As families came together to bury one of their own, Booker was privy to their most intimate moments of grief and despair. But along with the sadness, Booker encountered moments of dark humor: brawls between mistresses and widows, and car crashes at McDonald’s with dead bodies in tow. While she never got over her terror of the embalming room, Booker learned to expect the unexpected and to never, ever cry. Nine Years Under offers readers an unbelievable glimpse into an industry in the backdrop of all our lives.
PUBLISHERS WEEKLY
First-time author Booker guides readers through the inner workings of a funeral home in an African American neighborhood in Baltimore the Albert P. Wylie Funeral Home, where she was employed for nine years, beginning when she was only 15. Initially accepting the job as a teenager, Booker first establishes for herself a professional dress code and phone manner, then gradually learns important details of the funeral business like why her employer only used black ink pens, and finally overcoming her fear of "the basement," where she assists her boss in the embalming room.

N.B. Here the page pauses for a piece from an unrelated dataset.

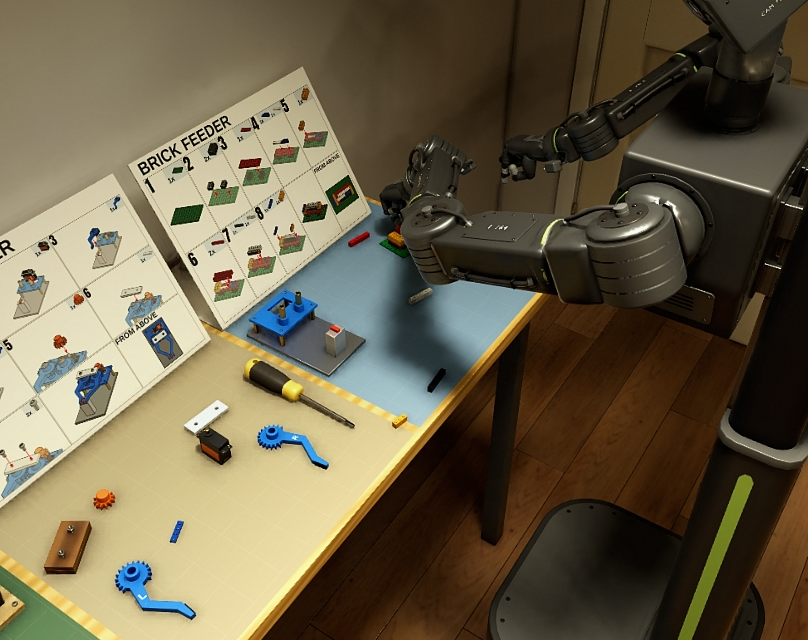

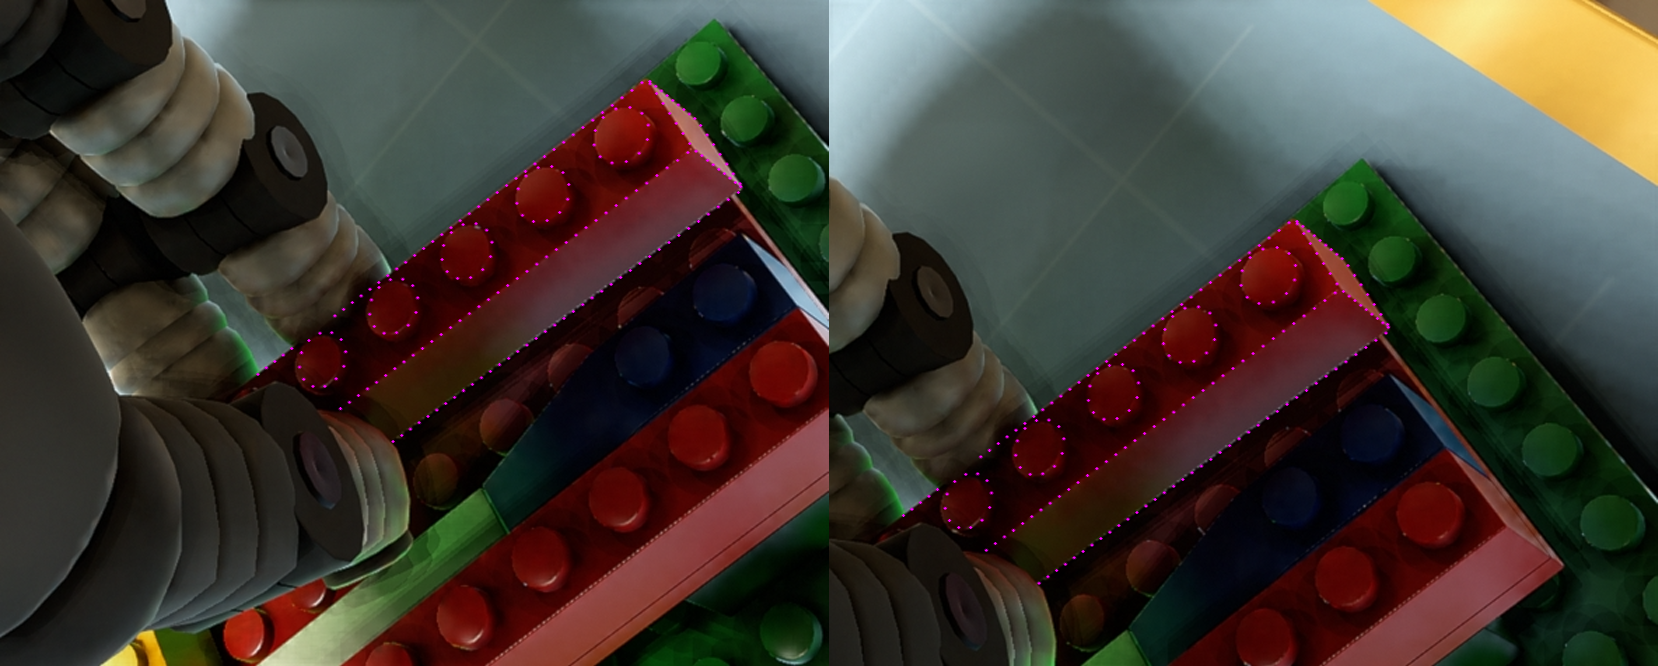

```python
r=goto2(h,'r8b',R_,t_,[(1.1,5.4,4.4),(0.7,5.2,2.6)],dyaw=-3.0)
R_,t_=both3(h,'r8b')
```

Details specific to African-American funerary preparations, including styling black women's hair, give the reader an intimate understanding of the importance of funeral homes in the African-American community. Adding another layer to the narrative is Booker's own struggle coming to terms with the cancer diagnoses of both her mother and her Aunt Mary. Booker's coming-of-age story set against the business of death is filled with both tragedy and humor, and is wholly compelling in its humanity.